“Dans six mois, ferez-vous semblant de ne pas nous avoir entendues ?” : Judith Godrèche auditionnée au Sénat

29 février 2024
Ce jeudi 29 février, l'actrice Judith Godrèche a été auditionnée par la délégation aux droits des femmes et à l’égalité des chances entre les hommes et les femmes du Sénat. Elle a notamment réclamé le retrait du président du CNC, Dominique Boutonnat.
Judith Godrèche

Une fois n’est pas coutume, une actrice a pris la parole dans l’antre du Sénat, devant les élus de la délégation aux droits des femmes et à l’égalité des chances entre les hommes et les femmes. Sur les coups de 9 heures, ce jeudi 29 février, Judith Godrèche, qui a porté plainte courant février contre les cinéastes Benoît Jacquot et Jacques Doillon pour “viols sur mineure”, a pénétré dans une grande salle de la chambre basse, vêtue d’un petit pull crème et de lunettes arrondies. 

Quelques jours plus tôt, vendredi 23 février, Judith Godrèche s’est exprimée sur la scène des César. Elle a déploré l’omerta sur les violences faites aux femmes et interpellé l’assemblée assise devant elle : “Je parle, mais je ne vous entends pas.” Dans la foulée, la délégation aux droits des femmes a décidé de l’auditionner. “Pour qu’elle nous entende, a expliqué la sénatrice socialiste et vice-présidente de la délégation Laurence Rossignol, au micro de Franceinfo. Il faut que nous puissions prolonger son propos.” La délégation veut aujourd’hui “agir collectivement” pour que les violences “systémiques” faites aux enfants cessent.

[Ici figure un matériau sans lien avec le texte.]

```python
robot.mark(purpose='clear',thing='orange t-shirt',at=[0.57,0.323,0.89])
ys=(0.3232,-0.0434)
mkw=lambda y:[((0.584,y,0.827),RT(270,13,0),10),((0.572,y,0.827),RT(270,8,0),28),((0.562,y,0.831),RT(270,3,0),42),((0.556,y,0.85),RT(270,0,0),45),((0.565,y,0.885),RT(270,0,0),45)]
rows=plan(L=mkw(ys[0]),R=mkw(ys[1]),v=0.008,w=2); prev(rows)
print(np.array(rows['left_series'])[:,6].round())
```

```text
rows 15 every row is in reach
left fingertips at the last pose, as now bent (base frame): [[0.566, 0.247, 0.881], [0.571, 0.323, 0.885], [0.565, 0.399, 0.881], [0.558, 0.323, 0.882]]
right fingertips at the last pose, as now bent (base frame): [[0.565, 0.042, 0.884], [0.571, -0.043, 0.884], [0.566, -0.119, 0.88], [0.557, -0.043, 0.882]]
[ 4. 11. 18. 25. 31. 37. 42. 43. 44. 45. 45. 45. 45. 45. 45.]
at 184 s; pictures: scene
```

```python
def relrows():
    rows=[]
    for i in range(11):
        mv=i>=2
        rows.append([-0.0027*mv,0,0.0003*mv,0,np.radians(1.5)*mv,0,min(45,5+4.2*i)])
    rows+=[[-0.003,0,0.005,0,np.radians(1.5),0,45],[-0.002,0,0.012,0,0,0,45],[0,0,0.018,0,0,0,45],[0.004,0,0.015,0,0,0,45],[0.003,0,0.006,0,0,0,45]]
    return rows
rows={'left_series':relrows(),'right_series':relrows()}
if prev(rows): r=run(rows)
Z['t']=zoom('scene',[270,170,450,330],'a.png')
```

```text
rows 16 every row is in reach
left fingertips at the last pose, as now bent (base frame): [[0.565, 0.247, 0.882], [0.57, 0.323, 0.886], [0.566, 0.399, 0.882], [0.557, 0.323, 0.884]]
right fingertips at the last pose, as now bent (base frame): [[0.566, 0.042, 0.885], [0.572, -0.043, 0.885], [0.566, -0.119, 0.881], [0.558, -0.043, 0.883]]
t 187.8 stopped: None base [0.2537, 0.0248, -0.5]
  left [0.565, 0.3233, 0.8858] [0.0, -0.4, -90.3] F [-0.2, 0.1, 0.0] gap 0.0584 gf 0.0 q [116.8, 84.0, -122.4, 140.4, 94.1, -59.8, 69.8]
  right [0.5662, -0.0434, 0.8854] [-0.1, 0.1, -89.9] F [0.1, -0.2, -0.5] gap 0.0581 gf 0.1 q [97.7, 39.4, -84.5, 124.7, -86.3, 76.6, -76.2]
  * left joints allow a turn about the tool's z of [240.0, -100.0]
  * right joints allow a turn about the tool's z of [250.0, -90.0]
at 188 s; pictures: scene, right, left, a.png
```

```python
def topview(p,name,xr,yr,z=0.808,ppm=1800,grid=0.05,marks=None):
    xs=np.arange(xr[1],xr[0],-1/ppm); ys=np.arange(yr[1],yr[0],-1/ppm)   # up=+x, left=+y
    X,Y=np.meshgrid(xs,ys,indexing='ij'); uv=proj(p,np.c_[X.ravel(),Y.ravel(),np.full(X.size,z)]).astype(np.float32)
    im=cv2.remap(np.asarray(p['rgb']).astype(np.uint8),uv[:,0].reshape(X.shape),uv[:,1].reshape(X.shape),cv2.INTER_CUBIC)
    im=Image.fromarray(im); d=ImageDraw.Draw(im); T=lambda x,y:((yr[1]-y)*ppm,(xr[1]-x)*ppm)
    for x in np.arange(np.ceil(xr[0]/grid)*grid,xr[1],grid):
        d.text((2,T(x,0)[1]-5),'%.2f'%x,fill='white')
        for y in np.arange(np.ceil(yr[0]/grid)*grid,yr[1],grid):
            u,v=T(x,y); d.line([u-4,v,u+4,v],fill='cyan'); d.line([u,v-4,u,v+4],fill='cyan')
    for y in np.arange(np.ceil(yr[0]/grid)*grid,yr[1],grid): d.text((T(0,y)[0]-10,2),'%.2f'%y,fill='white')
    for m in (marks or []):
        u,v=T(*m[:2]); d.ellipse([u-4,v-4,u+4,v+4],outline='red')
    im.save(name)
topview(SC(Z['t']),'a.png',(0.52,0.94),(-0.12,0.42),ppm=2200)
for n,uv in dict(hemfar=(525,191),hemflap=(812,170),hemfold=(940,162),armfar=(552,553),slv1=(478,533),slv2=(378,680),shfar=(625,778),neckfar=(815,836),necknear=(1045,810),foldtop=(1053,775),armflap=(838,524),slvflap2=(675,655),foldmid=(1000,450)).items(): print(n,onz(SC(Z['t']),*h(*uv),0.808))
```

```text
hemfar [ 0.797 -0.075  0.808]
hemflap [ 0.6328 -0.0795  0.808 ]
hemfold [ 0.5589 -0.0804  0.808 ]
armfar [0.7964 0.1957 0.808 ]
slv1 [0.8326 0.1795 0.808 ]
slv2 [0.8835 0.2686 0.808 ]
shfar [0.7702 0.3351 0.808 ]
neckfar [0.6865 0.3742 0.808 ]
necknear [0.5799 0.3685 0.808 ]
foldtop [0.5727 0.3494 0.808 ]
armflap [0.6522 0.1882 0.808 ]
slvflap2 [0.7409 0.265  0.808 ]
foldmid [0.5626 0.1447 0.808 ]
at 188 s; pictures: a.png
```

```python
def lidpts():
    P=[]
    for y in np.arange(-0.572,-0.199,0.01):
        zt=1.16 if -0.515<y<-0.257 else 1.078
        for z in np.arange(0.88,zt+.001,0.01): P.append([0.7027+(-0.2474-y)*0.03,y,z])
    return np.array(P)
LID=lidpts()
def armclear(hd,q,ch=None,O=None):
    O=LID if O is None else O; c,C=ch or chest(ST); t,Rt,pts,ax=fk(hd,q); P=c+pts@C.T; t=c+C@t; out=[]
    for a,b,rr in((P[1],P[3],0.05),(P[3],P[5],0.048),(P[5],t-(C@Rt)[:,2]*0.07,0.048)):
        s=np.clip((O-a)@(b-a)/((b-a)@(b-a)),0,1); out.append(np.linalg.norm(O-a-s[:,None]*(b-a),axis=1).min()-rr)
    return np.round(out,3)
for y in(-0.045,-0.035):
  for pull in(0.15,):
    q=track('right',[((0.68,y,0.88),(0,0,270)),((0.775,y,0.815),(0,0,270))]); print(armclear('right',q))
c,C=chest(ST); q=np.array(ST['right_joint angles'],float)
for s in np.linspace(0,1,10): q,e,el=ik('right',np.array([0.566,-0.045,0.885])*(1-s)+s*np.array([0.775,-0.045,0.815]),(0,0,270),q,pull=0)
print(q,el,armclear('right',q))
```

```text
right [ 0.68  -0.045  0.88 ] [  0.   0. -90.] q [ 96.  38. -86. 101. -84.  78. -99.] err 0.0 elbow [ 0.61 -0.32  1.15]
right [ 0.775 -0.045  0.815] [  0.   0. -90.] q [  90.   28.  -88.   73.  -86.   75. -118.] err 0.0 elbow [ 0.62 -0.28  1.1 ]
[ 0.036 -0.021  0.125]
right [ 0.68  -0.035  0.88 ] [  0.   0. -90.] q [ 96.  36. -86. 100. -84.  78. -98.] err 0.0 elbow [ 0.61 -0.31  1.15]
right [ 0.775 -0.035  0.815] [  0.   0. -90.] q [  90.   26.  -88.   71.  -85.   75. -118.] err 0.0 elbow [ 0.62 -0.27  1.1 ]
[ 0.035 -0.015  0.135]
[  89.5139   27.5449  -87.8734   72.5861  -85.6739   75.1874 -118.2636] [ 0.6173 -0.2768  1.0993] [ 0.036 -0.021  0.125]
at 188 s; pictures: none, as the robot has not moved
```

Retrait de Dominique Boutonnat

Ce jeudi, Judith Godrèche a dénoncé, pendant une heure trente d’audition retransmise en direct, “l’effacement de l’enfant” et “l’emprise des agresseurs déguisés en réalisateurs”. "Sur les plateaux de cinéma […], il n’y avait pas de Judith. Uniquement une petite fille sans prénom que se disputaient les adultes libidineux, sous les yeux d’autres adultes passifs, soumis à la toute-puissance du patriarcat", a-t-elle raconté. Puis, l'actrice a affirmé qu’il y avait des abus au sein de tous les métiers du milieu et à toutes les étapes de la production d’un film, notamment sur les castings comme on l’oublie souvent. Et a rappelé combien les témoignages de Vanessa Springora, Adèle Haenel, Camille Kouchner ou d’Hélène Devynck avaient libéré la parole. Mais n’avaient été que très peu suivis d’actions légistatives et politiques. “Dans six mois, ferez-vous semblant de ne pas nous avoir entendues ? Allez-vous vous emparer de nos histoires ?” a-t-elle demandé aux sénateurs.

L’actrice et réalisatrice a ensuite réclamé de constituer une commission d’enquête sur les violences sexistes et sexuelles (VSS) dans le milieu du cinéma, d’imposer la présence d’un coach d’intimité et d’un référent neutre pour les enfants, tel un “garde du corps”, formé et indépendant de la production, pour ne pas les laisser seuls sur les plateaux de tournage. Par ailleurs, elle invite la DDASS (direction départementale des affaires sanitaires et sociales) à se rendre sur les tournages pour effectuer des contrôles plus efficaces. Il faut aussi qu'on demande aux enfants s’ils sont victimes de violences. “Écoutons-les”, renchérit-elle. 

Surtout, Judith Godrèche exige que Dominique Boutonnat, président du CNC, accusé de violences sexuelles, se retire de son poste. Elle pointe l’hypocrisie de l’institution qui organise des formations contre les VSS, tout en maintenant à sa tête un homme mis en cause. “C’est quoi cette blague ?”, s’insurge-t-elle.

Dominique Vérien, sénatrice de l’Yonne et présidente de la délégation, a répondu à Judith Godrèche : “Nous ne vous aurons pas oublié dans six mois”. Et l’actrice de rétorquer : “Qui vivra verra.